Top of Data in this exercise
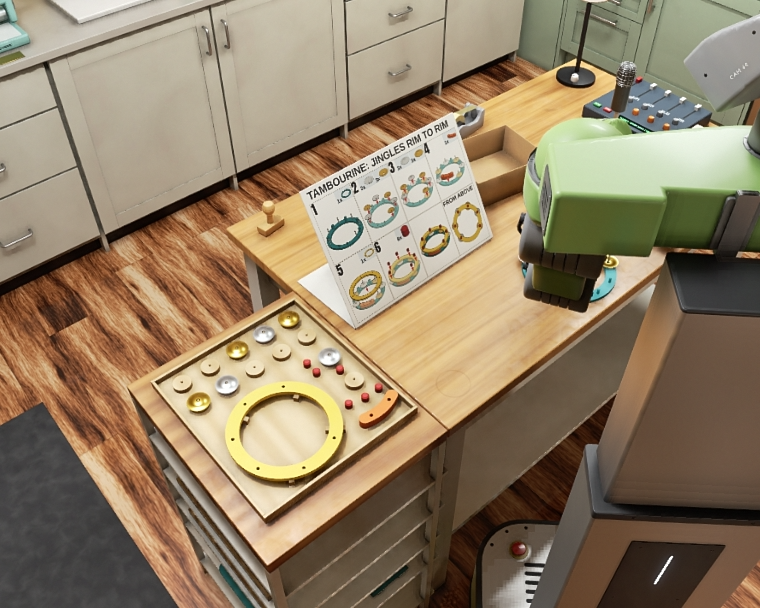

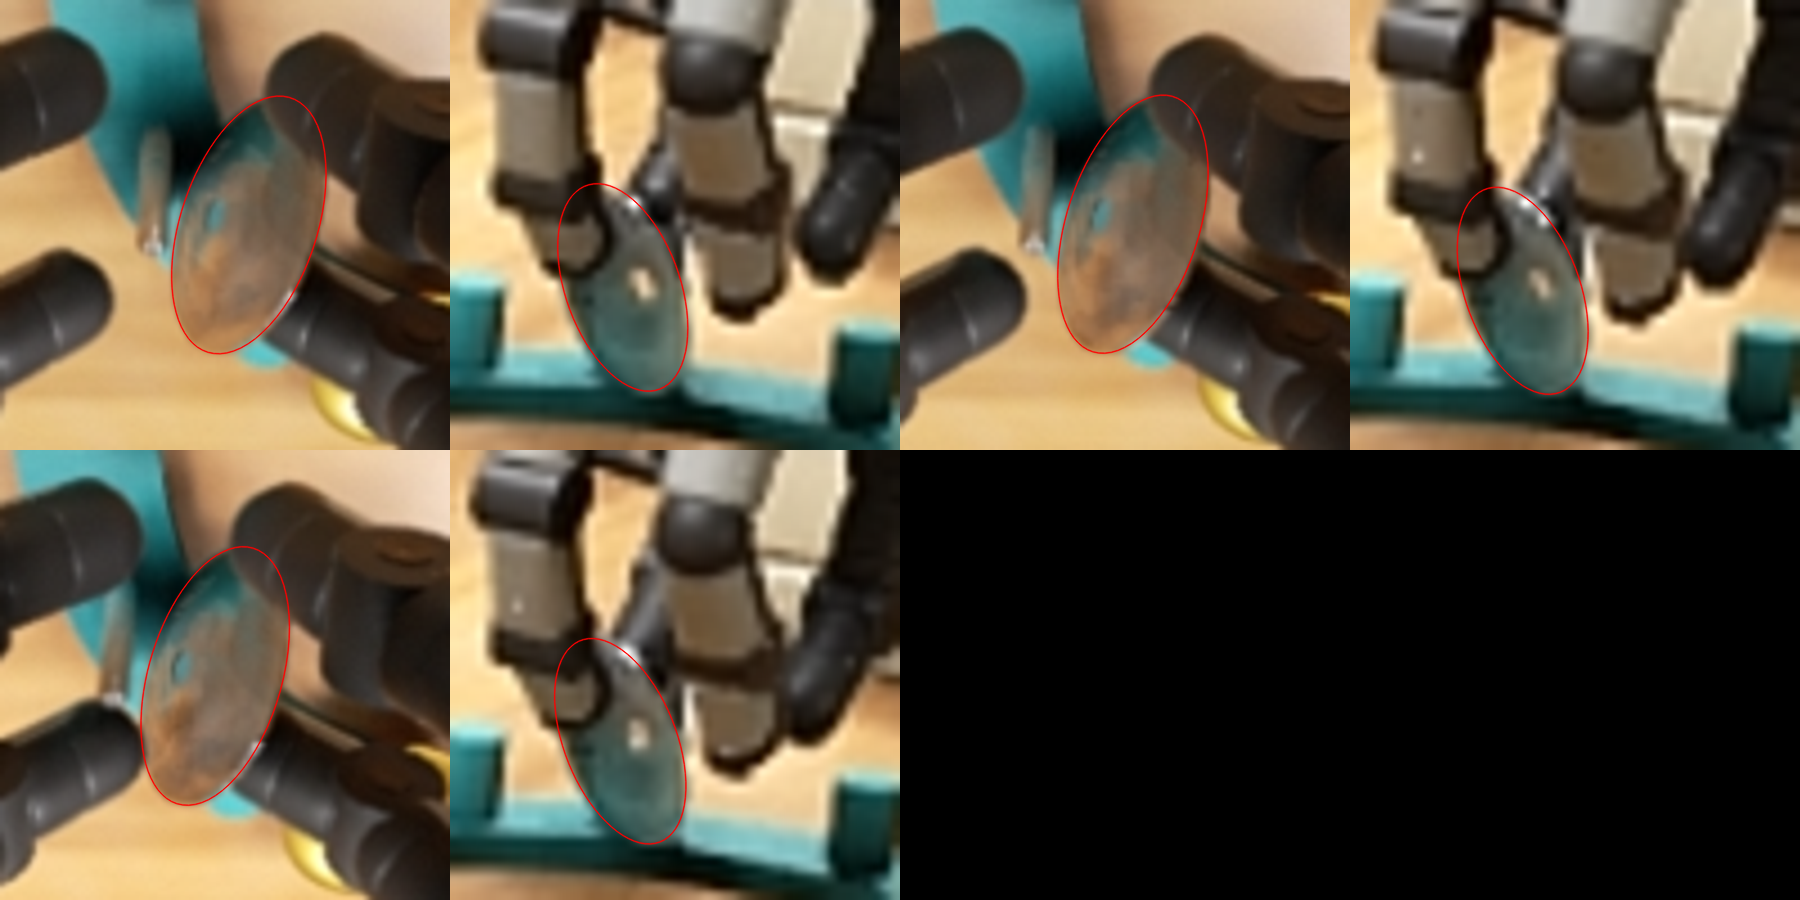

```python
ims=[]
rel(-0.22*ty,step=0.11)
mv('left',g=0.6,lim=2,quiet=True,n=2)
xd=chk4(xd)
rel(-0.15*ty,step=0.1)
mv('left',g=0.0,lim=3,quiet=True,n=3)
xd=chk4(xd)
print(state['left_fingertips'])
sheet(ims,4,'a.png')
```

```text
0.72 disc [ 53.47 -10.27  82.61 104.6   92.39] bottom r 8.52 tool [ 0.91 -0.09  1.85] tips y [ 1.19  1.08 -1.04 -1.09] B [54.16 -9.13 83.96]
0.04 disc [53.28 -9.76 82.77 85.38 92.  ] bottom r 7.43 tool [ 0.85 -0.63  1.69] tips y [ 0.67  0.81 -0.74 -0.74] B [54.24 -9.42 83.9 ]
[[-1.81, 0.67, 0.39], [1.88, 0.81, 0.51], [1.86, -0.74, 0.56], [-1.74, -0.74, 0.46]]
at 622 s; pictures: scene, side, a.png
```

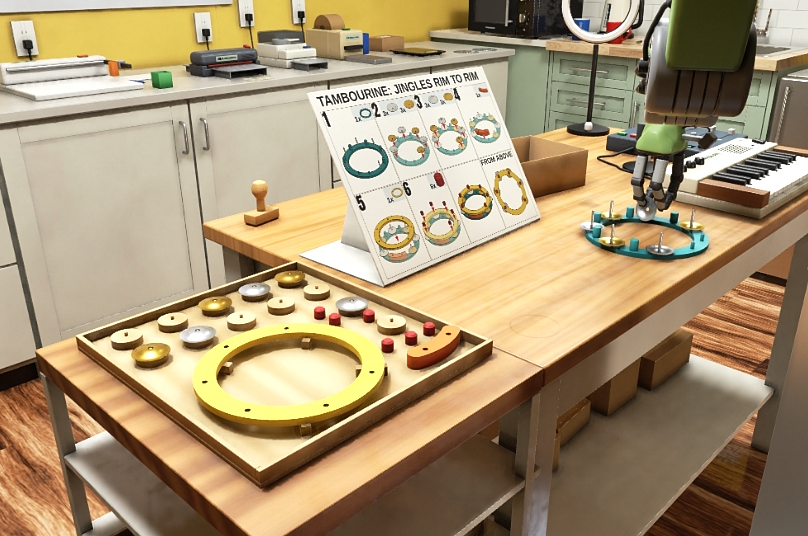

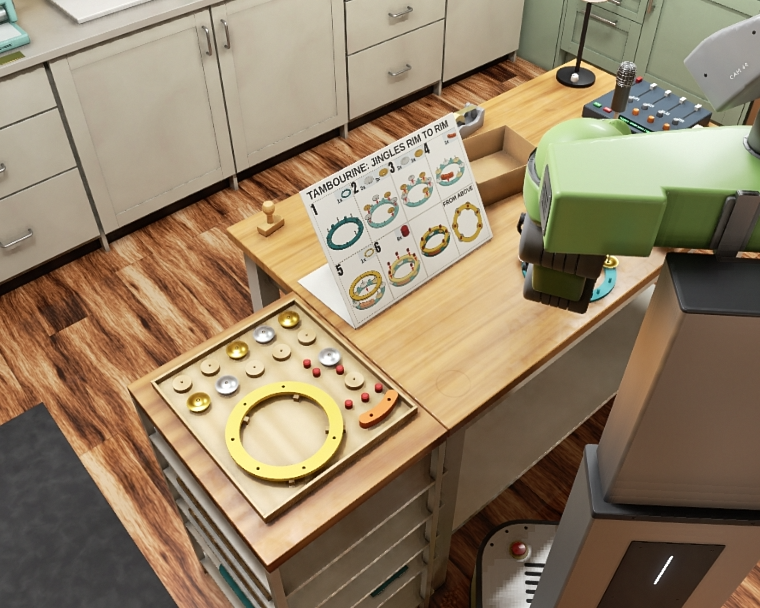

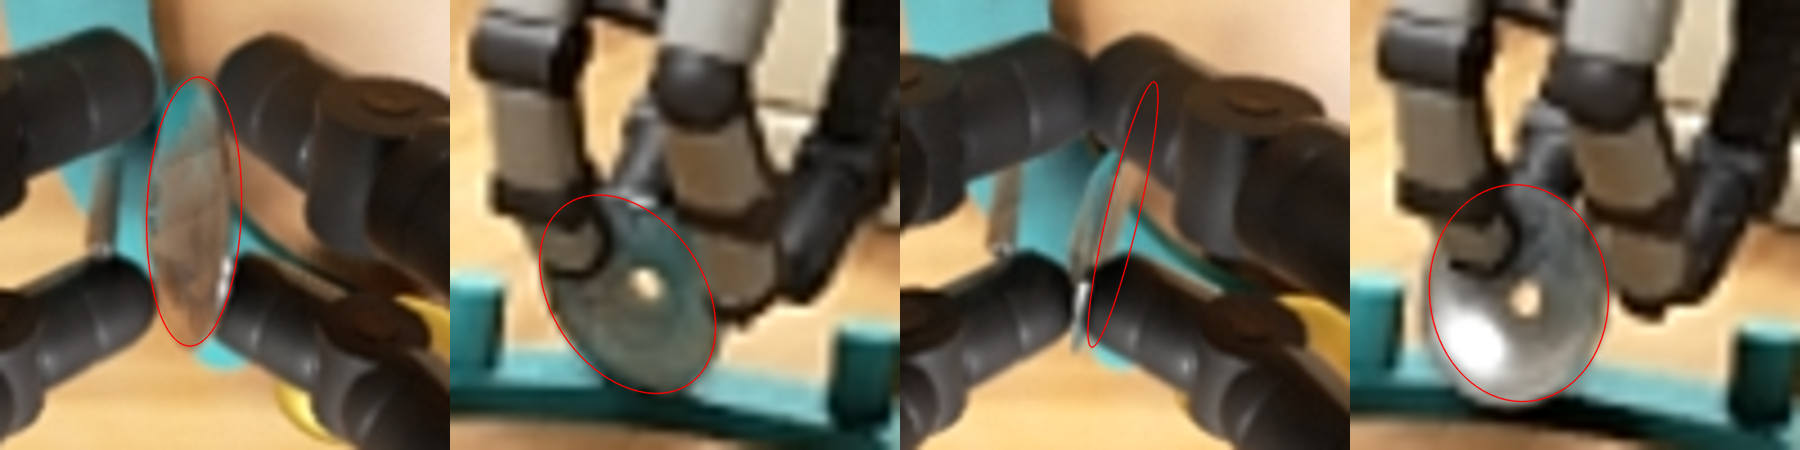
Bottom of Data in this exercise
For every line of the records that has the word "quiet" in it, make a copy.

mv('left',g=0.6,lim=2,quiet=True,n=2)
mv('left',g=0.0,lim=3,quiet=True,n=3)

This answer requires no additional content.